Post Humanity and Experimentation

I’ve been revising the hell out of my LHC piece as of late and after getting a lot of feedback from other MFA students–and during my latest rewrite of the ending–I realized that the general thrust of the piece was building to the question of whether or not we as a species have moved beyond humanity.  I’m quite pleased with this development as it dovetails nicely with what we’ve been discussing in Digital Media Theory this semester, and it gives me yet another opportunity to rework the text from this new perspective. If the protagonist–a scientists living underground in the Large Hadron Collider–comes to the end of the story with a few new insights and many more questions about post humanity, then I need to seed those queries and revelations from page one on. I know many apprentice writers really hate revision, but I’m an adamant proponent of the school that believes revision is the only way to make a story complete. So to sum up: Jack Kerouac can go fuck himself.

Lately, I’ve been rereading George Saunders’ Pastoralia which was originally the inspiration for this writing project that would be slightly less realistic than what I’m used to writing. While reading Saunders, I found myself sighing a breath of relief as my work doesn’t appear–to me at least–to be especially derivative of his early work. But then that got me thinking about what it is about Saunders I enjoy, when I dislike so much of experimental writing, especially all that nonsense that came out in the 60s and 70s and overshadowed true masters of the form like Richard Yates until the golden age of 1980s working class realism swung everything back into equilibrium. And I think what it comes down to, for me anyway, is that I’ve always pegged realism and experimentation in two very separate camps: one is interesting in making you feel emotions and one is interested in making you think intellectually.

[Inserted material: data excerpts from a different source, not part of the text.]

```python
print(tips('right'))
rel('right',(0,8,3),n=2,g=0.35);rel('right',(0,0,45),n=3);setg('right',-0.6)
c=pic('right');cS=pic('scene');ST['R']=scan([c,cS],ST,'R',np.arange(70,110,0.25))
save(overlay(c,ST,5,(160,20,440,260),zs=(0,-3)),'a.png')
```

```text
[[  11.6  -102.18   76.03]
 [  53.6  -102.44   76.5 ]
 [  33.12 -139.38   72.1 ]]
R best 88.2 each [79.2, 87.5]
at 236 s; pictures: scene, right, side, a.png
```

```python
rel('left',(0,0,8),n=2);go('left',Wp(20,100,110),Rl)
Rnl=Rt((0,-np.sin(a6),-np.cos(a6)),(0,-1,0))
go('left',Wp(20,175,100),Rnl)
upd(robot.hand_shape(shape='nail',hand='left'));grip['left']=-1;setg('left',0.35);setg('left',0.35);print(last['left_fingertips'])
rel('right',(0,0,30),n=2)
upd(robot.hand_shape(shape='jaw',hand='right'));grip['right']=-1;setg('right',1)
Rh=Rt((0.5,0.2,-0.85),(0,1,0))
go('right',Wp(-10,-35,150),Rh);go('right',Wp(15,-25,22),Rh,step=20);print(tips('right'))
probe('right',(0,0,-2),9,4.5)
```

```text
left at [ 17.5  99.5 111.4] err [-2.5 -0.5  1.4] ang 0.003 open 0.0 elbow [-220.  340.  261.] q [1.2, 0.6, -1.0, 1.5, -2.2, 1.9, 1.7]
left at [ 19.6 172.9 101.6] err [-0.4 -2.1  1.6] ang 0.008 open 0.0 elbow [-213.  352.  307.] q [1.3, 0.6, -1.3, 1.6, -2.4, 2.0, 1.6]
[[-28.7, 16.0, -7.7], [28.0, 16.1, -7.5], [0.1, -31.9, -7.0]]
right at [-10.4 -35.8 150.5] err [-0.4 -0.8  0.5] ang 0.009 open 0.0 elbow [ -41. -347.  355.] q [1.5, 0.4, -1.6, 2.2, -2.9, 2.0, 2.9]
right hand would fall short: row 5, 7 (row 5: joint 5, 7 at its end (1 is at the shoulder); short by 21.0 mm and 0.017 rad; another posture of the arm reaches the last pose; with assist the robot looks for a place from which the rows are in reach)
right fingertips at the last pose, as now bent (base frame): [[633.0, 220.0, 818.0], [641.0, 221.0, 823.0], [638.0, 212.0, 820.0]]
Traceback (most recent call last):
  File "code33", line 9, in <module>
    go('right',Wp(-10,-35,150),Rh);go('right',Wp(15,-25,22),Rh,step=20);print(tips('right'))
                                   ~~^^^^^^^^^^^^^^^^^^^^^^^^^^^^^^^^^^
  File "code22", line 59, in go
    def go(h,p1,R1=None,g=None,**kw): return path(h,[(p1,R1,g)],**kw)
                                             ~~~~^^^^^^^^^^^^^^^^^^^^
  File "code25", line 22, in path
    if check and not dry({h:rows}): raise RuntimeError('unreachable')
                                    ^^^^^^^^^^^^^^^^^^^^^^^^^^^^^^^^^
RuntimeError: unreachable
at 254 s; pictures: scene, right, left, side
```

I’ve always been drawn to work that has an emotional center which is why it’s been hard to enjoy work like White Noise and The Crying of Lot 49 as much as I’m supposed to. But Saunders packs a lot of heart into his stories. And I’m not talking about sentimentality. Richard Yates–my literary god–was a staunch opponent of all things sentimental. But I think early Saunders gets a bad wrap when it’s called purely intellectual or merely exercises; Saunders is interested in characters and the choices they make, not so much in the overarching structures of society. I guess the reason why I’m so much more interested in the emotional core of stories is because of my undergrad where we read nothing but realism and everyone heavily favored T.S Eliot and the new critics, but I’d like to think even if that wasn’t the case I wouldn’t have been swayed completely into the other side of the literary aisle.